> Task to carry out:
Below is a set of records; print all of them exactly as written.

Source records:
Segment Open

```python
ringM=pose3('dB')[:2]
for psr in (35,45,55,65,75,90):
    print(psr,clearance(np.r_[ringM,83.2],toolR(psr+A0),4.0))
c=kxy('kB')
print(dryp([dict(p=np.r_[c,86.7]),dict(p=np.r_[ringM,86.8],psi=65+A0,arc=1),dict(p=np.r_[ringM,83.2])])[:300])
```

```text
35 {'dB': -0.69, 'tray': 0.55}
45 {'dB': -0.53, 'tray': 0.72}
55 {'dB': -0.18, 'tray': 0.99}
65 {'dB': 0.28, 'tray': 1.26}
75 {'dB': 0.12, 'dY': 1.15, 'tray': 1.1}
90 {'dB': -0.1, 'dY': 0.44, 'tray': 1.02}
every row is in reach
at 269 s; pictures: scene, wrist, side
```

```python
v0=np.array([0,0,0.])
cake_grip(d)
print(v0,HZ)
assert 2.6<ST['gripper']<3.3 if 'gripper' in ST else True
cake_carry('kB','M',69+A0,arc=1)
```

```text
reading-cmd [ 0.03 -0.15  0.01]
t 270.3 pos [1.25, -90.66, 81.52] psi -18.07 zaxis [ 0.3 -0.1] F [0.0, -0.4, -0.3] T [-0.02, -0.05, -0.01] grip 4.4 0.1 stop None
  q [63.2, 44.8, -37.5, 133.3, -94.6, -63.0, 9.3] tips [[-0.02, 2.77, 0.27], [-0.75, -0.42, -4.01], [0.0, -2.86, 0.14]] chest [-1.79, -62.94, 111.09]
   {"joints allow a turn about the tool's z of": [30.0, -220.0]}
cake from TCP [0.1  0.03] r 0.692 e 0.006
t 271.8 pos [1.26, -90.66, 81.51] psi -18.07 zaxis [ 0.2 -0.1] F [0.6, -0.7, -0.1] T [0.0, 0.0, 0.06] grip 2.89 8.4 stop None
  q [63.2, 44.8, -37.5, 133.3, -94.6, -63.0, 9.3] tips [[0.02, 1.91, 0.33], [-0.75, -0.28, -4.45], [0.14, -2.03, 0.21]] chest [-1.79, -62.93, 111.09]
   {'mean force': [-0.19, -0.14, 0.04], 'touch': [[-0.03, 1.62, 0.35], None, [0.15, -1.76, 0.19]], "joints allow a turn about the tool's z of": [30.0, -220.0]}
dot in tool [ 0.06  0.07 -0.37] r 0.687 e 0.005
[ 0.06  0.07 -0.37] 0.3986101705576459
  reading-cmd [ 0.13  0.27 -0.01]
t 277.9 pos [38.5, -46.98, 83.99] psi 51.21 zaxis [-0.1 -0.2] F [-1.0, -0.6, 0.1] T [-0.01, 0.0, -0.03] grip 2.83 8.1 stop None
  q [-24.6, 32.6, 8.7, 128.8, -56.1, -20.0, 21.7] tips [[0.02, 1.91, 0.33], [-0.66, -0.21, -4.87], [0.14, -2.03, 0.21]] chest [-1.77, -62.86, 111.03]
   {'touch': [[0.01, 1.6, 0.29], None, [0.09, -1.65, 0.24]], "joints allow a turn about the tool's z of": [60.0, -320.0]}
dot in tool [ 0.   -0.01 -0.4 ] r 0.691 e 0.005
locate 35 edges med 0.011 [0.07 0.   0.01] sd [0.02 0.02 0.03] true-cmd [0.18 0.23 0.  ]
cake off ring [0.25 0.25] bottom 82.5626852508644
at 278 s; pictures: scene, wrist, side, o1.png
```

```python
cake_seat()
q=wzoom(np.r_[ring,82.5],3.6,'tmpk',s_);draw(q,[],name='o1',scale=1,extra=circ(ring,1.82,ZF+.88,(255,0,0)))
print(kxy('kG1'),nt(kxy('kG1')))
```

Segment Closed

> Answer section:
```python
ringM=pose3('dB')[:2]
for psr in (35,45,55,65,75,90):
    print(psr,clearance(np.r_[ringM,83.2],toolR(psr+A0),4.0))
c=kxy('kB')
print(dryp([dict(p=np.r_[c,86.7]),dict(p=np.r_[ringM,86.8],psi=65+A0,arc=1),dict(p=np.r_[ringM,83.2])])[:300])
```

```text
35 {'dB': -0.69, 'tray': 0.55}
45 {'dB': -0.53, 'tray': 0.72}
55 {'dB': -0.18, 'tray': 0.99}
65 {'dB': 0.28, 'tray': 1.26}
75 {'dB': 0.12, 'dY': 1.15, 'tray': 1.1}
90 {'dB': -0.1, 'dY': 0.44, 'tray': 1.02}
every row is in reach
at 269 s; pictures: scene, wrist, side
```

```python
v0=np.array([0,0,0.])
cake_grip(d)
print(v0,HZ)
assert 2.6<ST['gripper']<3.3 if 'gripper' in ST else True
cake_carry('kB','M',69+A0,arc=1)
```

```text
reading-cmd [ 0.03 -0.15  0.01]
t 270.3 pos [1.25, -90.66, 81.52] psi -18.07 zaxis [ 0.3 -0.1] F [0.0, -0.4, -0.3] T [-0.02, -0.05, -0.01] grip 4.4 0.1 stop None
  q [63.2, 44.8, -37.5, 133.3, -94.6, -63.0, 9.3] tips [[-0.02, 2.77, 0.27], [-0.75, -0.42, -4.01], [0.0, -2.86, 0.14]] chest [-1.79, -62.94, 111.09]
   {"joints allow a turn about the tool's z of": [30.0, -220.0]}
cake from TCP [0.1  0.03] r 0.692 e 0.006
t 271.8 pos [1.26, -90.66, 81.51] psi -18.07 zaxis [ 0.2 -0.1] F [0.6, -0.7, -0.1] T [0.0, 0.0, 0.06] grip 2.89 8.4 stop None
  q [63.2, 44.8, -37.5, 133.3, -94.6, -63.0, 9.3] tips [[0.02, 1.91, 0.33], [-0.75, -0.28, -4.45], [0.14, -2.03, 0.21]] chest [-1.79, -62.93, 111.09]
   {'mean force': [-0.19, -0.14, 0.04], 'touch': [[-0.03, 1.62, 0.35], None, [0.15, -1.76, 0.19]], "joints allow a turn about the tool's z of": [30.0, -220.0]}
dot in tool [ 0.06  0.07 -0.37] r 0.687 e 0.005
[ 0.06  0.07 -0.37] 0.3986101705576459
  reading-cmd [ 0.13  0.27 -0.01]
t 277.9 pos [38.5, -46.98, 83.99] psi 51.21 zaxis [-0.1 -0.2] F [-1.0, -0.6, 0.1] T [-0.01, 0.0, -0.03] grip 2.83 8.1 stop None
  q [-24.6, 32.6, 8.7, 128.8, -56.1, -20.0, 21.7] tips [[0.02, 1.91, 0.33], [-0.66, -0.21, -4.87], [0.14, -2.03, 0.21]] chest [-1.77, -62.86, 111.03]
   {'touch': [[0.01, 1.6, 0.29], None, [0.09, -1.65, 0.24]], "joints allow a turn about the tool's z of": [60.0, -320.0]}
dot in tool [ 0.   -0.01 -0.4 ] r 0.691 e 0.005
locate 35 edges med 0.011 [0.07 0.   0.01] sd [0.02 0.02 0.03] true-cmd [0.18 0.23 0.  ]
cake off ring [0.25 0.25] bottom 82.5626852508644
at 278 s; pictures: scene, wrist, side, o1.png
```

```python
cake_seat()
q=wzoom(np.r_[ring,82.5],3.6,'tmpk',s_);draw(q,[],name='o1',scale=1,extra=circ(ring,1.82,ZF+.88,(255,0,0)))
print(kxy('kG1'),nt(kxy('kG1')))
```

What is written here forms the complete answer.